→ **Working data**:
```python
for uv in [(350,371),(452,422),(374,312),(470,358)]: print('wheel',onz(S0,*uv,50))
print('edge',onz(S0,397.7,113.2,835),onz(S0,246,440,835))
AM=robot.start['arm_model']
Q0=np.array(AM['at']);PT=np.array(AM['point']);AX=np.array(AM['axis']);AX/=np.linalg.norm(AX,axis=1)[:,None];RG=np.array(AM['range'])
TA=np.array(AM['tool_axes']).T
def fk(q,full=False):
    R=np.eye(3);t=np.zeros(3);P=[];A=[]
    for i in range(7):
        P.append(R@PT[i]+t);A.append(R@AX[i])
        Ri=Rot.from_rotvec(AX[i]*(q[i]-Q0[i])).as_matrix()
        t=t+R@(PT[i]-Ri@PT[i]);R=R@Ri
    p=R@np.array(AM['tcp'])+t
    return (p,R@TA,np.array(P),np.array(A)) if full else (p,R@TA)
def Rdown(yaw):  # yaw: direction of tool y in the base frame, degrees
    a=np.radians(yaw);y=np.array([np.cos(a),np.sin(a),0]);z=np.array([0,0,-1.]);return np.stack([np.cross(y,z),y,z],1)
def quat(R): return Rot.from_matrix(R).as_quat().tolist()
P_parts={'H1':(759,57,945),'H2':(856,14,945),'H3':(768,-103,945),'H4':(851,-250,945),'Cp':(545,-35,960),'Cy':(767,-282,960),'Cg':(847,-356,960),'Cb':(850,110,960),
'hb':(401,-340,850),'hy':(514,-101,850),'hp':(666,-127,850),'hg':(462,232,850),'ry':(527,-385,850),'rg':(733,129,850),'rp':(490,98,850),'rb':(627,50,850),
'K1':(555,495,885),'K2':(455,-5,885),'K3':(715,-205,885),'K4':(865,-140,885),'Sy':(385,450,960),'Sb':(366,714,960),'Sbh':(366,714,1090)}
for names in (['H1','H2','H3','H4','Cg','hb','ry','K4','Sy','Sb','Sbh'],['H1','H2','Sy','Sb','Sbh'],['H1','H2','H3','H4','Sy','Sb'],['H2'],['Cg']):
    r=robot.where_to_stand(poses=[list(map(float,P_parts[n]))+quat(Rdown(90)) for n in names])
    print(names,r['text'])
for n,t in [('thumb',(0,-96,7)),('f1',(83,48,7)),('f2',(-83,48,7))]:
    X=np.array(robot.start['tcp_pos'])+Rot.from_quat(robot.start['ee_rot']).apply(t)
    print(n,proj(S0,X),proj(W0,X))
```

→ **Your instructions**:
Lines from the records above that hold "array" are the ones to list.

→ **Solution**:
Q0=np.array(AM['at']);PT=np.array(AM['point']);AX=np.array(AM['axis']);AX/=np.linalg.norm(AX,axis=1)[:,None];RG=np.array(AM['range'])
TA=np.array(AM['tool_axes']).T
    p=R@np.array(AM['tcp'])+t
    return (p,R@TA,np.array(P),np.array(A)) if full else (p,R@TA)
    a=np.radians(yaw);y=np.array([np.cos(a),np.sin(a),0]);z=np.array([0,0,-1.]);return np.stack([np.cross(y,z),y,z],1)
    X=np.array(robot.start['tcp_pos'])+Rot.from_quat(robot.start['ee_rot']).apply(t)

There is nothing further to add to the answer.